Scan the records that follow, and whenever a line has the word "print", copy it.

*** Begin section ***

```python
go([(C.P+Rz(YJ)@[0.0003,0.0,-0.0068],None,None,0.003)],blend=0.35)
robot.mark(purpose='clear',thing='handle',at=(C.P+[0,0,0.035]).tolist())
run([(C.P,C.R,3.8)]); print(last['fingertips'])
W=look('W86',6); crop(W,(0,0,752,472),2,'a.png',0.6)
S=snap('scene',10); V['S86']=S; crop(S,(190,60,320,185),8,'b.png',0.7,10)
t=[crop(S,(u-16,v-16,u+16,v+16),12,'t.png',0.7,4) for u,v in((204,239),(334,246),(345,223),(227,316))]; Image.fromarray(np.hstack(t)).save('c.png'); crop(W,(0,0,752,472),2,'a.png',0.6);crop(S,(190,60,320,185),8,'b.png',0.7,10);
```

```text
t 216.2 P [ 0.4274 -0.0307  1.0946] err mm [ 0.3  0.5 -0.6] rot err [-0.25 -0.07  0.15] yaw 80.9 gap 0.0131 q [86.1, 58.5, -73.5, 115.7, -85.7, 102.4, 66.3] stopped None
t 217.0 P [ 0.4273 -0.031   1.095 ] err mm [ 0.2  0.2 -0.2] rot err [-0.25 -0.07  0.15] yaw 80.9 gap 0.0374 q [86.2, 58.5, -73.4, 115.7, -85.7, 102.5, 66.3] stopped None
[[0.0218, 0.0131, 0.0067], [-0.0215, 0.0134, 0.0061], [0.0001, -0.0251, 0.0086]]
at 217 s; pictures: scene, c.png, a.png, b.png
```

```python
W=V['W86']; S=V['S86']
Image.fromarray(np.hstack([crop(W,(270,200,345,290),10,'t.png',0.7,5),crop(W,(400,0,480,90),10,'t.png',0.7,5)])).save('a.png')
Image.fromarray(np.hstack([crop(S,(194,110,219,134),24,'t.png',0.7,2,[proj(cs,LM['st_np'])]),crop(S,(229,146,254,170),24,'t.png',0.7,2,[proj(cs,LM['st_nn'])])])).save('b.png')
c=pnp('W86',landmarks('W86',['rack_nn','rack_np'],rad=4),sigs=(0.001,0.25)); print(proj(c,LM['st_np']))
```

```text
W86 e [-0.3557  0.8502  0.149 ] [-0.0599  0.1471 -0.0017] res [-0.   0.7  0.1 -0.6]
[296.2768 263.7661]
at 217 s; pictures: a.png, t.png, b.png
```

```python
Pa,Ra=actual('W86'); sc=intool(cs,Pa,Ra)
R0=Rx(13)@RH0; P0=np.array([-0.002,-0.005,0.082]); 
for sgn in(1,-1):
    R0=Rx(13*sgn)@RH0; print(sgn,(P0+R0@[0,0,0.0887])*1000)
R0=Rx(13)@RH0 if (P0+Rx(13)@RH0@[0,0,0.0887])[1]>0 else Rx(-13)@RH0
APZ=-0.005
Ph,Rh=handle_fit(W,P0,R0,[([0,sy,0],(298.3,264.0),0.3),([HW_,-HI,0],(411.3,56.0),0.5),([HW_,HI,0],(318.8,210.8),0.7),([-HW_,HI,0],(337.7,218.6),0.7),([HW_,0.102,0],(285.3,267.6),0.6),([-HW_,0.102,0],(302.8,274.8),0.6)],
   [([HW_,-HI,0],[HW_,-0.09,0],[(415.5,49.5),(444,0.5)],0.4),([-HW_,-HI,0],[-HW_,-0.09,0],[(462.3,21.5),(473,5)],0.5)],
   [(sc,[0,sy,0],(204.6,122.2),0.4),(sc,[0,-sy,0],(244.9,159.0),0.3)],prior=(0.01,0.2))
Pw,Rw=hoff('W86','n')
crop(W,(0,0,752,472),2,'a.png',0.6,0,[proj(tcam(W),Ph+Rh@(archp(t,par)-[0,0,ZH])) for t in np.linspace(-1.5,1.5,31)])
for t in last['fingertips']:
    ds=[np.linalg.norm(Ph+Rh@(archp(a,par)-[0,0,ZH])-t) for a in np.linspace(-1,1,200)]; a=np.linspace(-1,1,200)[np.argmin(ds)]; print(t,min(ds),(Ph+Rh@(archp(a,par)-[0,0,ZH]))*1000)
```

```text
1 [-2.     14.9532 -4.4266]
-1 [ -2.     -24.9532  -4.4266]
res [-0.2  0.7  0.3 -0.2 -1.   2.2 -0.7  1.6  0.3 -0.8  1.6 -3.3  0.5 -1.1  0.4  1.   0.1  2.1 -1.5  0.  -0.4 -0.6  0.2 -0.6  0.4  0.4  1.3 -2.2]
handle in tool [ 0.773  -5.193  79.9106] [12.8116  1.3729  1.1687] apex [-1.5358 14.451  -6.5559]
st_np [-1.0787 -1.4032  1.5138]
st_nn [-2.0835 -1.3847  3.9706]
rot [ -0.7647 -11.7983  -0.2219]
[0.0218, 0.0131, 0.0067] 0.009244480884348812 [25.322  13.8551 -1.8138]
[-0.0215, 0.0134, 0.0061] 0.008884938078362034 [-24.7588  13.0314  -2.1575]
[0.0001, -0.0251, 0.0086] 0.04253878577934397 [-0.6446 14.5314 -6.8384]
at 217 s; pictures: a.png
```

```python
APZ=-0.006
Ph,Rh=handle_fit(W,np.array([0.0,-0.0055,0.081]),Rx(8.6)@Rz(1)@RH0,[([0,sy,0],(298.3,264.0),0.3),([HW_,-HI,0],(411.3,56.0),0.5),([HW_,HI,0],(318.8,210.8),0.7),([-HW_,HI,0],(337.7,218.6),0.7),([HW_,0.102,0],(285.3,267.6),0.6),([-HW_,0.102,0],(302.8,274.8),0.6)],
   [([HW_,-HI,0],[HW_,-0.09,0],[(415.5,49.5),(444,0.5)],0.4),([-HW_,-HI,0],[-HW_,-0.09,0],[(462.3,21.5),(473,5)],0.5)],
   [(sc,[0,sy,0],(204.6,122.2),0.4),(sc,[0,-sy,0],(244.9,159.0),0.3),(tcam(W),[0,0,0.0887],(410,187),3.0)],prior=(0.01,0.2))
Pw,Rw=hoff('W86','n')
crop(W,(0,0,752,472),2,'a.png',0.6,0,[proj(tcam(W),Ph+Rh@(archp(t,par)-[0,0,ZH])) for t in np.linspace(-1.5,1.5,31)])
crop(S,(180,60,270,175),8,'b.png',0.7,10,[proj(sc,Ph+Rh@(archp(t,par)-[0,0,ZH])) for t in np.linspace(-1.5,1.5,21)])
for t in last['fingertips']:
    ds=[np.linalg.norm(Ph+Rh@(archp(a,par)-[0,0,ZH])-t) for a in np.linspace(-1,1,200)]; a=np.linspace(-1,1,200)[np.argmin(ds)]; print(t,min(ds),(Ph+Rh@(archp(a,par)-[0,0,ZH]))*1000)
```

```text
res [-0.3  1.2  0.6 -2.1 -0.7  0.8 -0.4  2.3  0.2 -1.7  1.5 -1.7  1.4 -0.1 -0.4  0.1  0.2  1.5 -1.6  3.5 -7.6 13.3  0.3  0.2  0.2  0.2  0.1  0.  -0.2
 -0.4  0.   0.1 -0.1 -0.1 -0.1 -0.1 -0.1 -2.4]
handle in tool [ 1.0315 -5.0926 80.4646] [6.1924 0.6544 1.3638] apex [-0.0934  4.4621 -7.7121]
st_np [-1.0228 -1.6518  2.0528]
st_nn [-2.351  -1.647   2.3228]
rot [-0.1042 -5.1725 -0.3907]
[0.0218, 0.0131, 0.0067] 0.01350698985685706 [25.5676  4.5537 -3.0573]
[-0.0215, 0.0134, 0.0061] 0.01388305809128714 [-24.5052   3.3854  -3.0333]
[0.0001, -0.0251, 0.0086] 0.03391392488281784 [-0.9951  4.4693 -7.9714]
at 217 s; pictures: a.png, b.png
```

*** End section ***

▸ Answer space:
run([(C.P,C.R,3.8)]); print(last['fingertips'])
c=pnp('W86',landmarks('W86',['rack_nn','rack_np'],rad=4),sigs=(0.001,0.25)); print(proj(c,LM['st_np']))
    R0=Rx(13*sgn)@RH0; print(sgn,(P0+R0@[0,0,0.0887])*1000)
    ds=[np.linalg.norm(Ph+Rh@(archp(a,par)-[0,0,ZH])-t) for a in np.linspace(-1,1,200)]; a=np.linspace(-1,1,200)[np.argmin(ds)]; print(t,min(ds),(Ph+Rh@(archp(a,par)-[0,0,ZH]))*1000)
    ds=[np.linalg.norm(Ph+Rh@(archp(a,par)-[0,0,ZH])-t) for a in np.linspace(-1,1,200)]; a=np.linspace(-1,1,200)[np.argmin(ds)]; print(t,min(ds),(Ph+Rh@(archp(a,par)-[0,0,ZH]))*1000)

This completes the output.